The COVID effect: City of Du Quoin anticipates big revenue drop
The city of Du Quoin has started planning for a grim financial future in the wake of the COVID-19 pandemic, as it expects precipitous drops in sales tax revenue to begin as early as June.
Mayor Guy Alongi said the city needs to prepare for a potential loss of between $500,000 and $750,000 this year and as much as $1 million over two years.
Du Quoin's department heads are each in the process of developing three scenarios - what their departments would look like with 15%, 20% and 25% cuts. The departments are administration/finance; police; fire; streets; and sanitation, sewer and water.
"We're going to meet this thing head on," Alongi said Wednesday, "and not bury our heads in the sand."
He said the city is working to make sure it doesn't have to raise taxes during this period of slow sales taxes, as residents are suffering serious financial effects from the shutdown as well.

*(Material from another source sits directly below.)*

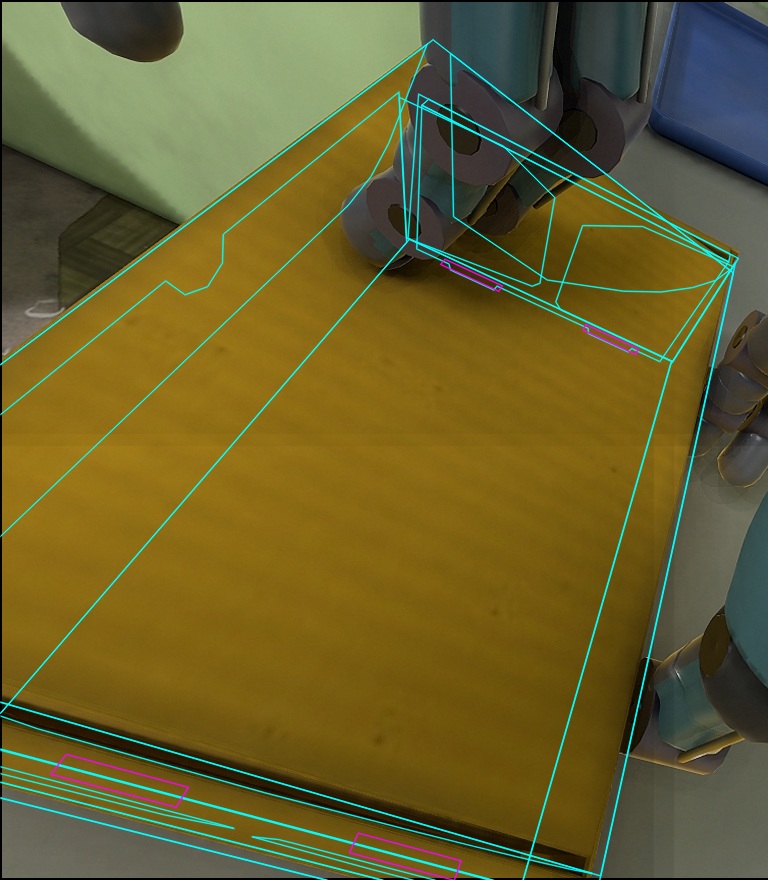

But Alongi didn't mince words.
The economic fallout from the coronavirus could be "devastating" to the city, he said, and the city needs to figure out how to address that.
He did not rule out cuts to the city's payroll. Du Quoin currently employs 35 full-time personnel and some part-timers.
"At this point I can say everything is on the table," he said. "We have to make sure we can continue services without interruption," and determine how many personnel are needed to make that happen.
Alongi said the city has already cut $84,000 out of the administration budget, by not recalling two grass cutters, laying off a part-time employee in the office and cutting ties with a lobbyist the city used to advocate for its interests.
"We will know in June how hard we have been devastated in our budget," Alongi said.
Even when the restrictions to business are lifted, he added, "the economy is not going to open up like water flowing through a hose.
"You can't take the attitude this will go away," he said. "Sales tax will come back a little at a time. It may never entirely come back."
In hard times, he added, people do not spend money on non-essentials.
Alongi said the city's 2020 budget will probably have to be reduced by the same amount as the sales tax losses.
"We don't have that much in reserve," he said, adding the city has worked hard to build up those cash reserves.
"The reserves that we have attained over the last five years, I don't want to go out the window in less than a year because we couldn't cut where we needed to cut," Alongi said.
He added he's willing to spend some of the reserve as needed, as long as it isn't being used to prop up ongoing expenses.
Meanwhile, the Perry County Board recently discussed enacting a voluntary furlough program for county employees. Commissioners will continue the discussion at their May 7 meeting.